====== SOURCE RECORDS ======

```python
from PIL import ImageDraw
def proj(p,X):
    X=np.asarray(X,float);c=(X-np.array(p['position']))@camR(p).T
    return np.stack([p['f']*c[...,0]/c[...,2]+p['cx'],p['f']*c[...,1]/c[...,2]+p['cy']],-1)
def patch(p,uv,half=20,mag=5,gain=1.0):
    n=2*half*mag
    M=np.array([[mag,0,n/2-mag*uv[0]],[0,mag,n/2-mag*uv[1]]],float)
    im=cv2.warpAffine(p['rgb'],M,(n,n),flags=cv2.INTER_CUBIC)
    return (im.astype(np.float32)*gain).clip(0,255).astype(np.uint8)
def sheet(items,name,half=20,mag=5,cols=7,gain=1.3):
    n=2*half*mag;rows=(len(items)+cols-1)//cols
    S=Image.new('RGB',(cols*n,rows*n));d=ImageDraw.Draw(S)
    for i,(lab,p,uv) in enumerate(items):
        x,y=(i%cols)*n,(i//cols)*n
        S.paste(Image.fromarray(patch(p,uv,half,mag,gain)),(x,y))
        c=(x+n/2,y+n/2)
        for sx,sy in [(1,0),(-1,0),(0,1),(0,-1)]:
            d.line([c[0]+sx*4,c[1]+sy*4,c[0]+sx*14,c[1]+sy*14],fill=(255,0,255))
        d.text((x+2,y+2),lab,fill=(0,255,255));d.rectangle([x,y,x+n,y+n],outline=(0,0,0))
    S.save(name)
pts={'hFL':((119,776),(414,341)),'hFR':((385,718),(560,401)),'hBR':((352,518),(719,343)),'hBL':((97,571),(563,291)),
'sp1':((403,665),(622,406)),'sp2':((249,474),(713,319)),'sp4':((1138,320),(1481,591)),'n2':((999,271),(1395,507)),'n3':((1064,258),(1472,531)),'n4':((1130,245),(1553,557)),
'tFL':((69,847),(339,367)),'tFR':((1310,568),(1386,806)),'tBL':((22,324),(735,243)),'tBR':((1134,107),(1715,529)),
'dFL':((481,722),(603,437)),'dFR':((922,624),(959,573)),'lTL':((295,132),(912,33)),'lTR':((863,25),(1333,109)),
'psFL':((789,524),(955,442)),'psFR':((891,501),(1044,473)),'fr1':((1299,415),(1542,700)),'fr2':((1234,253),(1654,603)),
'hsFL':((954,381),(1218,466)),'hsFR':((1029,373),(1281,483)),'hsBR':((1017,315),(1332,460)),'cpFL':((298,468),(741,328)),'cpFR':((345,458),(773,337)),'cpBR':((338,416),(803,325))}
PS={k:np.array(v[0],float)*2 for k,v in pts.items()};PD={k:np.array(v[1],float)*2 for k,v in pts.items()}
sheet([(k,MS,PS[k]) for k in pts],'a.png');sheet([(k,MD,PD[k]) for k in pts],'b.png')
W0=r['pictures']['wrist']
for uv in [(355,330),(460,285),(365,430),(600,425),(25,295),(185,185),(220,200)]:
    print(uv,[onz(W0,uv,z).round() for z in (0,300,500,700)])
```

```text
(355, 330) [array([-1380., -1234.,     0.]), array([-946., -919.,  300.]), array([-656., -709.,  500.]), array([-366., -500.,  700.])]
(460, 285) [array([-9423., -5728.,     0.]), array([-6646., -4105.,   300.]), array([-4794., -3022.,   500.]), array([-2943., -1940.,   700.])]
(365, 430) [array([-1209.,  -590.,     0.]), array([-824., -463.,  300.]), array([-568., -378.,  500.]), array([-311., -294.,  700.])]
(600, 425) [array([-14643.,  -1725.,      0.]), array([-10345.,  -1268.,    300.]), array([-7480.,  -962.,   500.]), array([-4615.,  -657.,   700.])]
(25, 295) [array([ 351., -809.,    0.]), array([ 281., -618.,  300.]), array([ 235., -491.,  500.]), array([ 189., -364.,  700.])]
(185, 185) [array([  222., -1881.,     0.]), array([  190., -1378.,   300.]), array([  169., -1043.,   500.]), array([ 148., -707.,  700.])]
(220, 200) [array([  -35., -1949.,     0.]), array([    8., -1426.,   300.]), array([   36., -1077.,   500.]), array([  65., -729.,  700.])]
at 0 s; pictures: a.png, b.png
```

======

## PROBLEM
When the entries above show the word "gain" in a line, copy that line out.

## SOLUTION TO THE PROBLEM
def patch(p,uv,half=20,mag=5,gain=1.0):
    return (im.astype(np.float32)*gain).clip(0,255).astype(np.uint8)
def sheet(items,name,half=20,mag=5,cols=7,gain=1.3):
        S.paste(Image.fromarray(patch(p,uv,half,mag,gain)),(x,y))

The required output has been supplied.